Buceamos in Baja California!

 

A road trip down Mexico's Highway 1 through Baja California proved to be an ultimate adventure!  At every turn and stop exposed Judah and Jeff, the crazed adventurers, into new formidable challenges and dangers.  Somehow, the duo returned to compose this article of tips for traveling through Baja after enduring such experiences as Scuba Diving with whales and dolphins, escaping potential bandits, rattlesnake encounters, blown tires, evading the Mexican military, and much, much more!

 

The excursion idea began once Judah acquired two free Southwest Airline tickets to anywhere in the United States and a Scuba Dive Baja California book (from ScubaDillo Dive club).

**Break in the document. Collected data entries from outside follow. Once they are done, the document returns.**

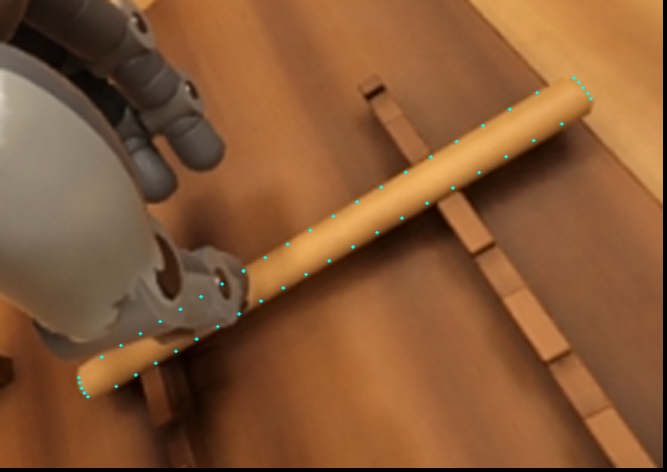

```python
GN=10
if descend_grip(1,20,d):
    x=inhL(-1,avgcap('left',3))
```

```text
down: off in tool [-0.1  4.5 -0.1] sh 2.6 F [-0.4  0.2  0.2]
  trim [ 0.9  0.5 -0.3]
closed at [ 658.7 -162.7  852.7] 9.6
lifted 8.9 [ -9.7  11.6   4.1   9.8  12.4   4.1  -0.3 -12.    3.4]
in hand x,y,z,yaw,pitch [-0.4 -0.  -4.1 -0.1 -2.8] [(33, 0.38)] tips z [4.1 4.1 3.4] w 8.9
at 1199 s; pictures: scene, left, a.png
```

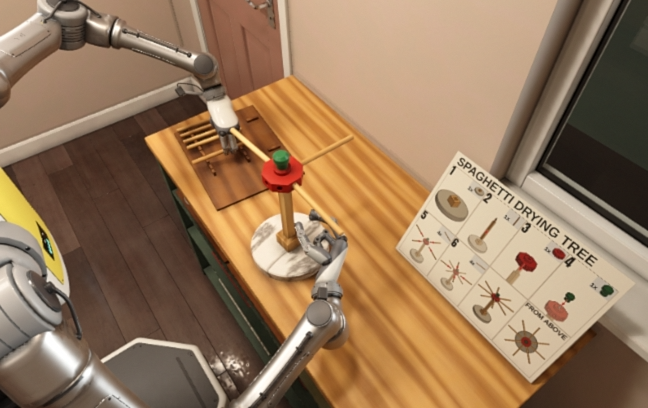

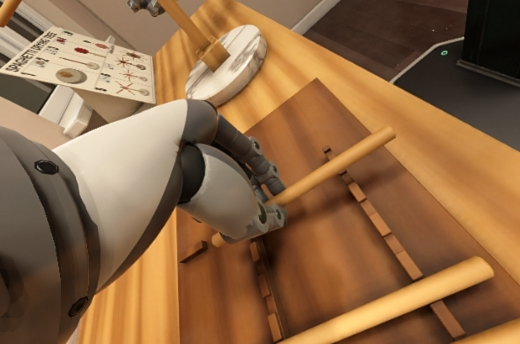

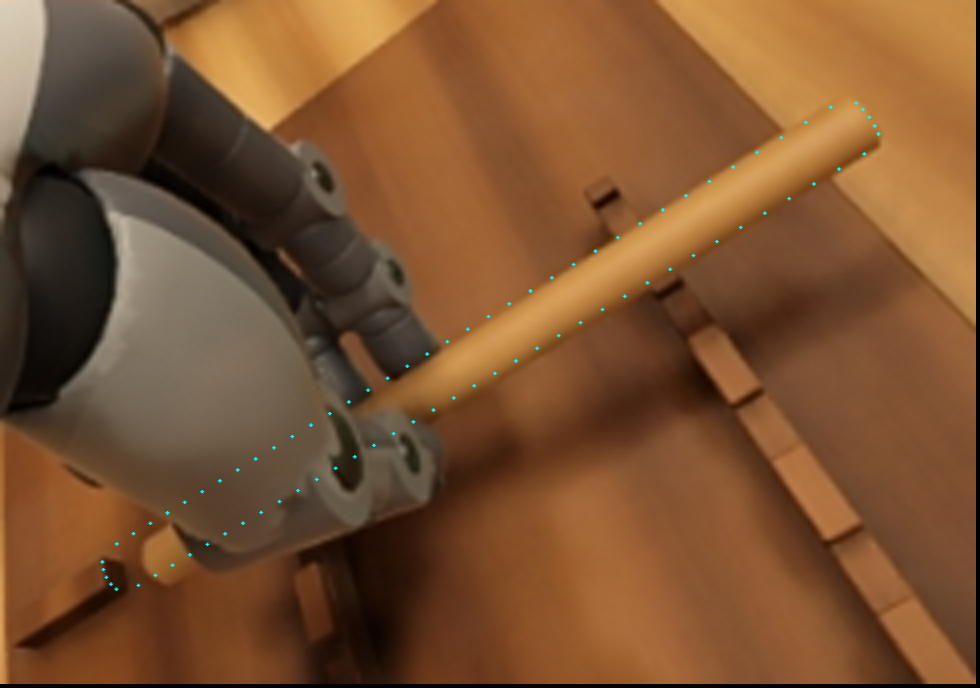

Horseback Riding on the beach
  Therefore, Jeff and Judah decided to venture to Mexico the week after school terminated until the day of graduation events from college.  The journey began with few exact plans.  The only reservations were the airfare to San Diego and a tentative Dollar Rent A Car reservation.  Fortunately, upon arrival to San Diego, the car rental agency was able to rent us a 4WD vehicle.
Scuba Diving Shop
  Little did we know of the value and necessity of this addition.  Also, be prepared for the $25 per day Mexican insurance required for driving into
Mexico.  This was easily, yet costly, available at the car rental agency.

 

Monday morning in San Diego, we geared up on some food, film, gallons of water, lots of candy, and toilet paper (you need to supply your own unless you want to use cacti spokes), before proceeding into Mexico.  Highway exits in Tijuana, the first city directly after entering into Mexico, were somewhat tricky so one must pay extra attention to enter South on Mexico Highway 1.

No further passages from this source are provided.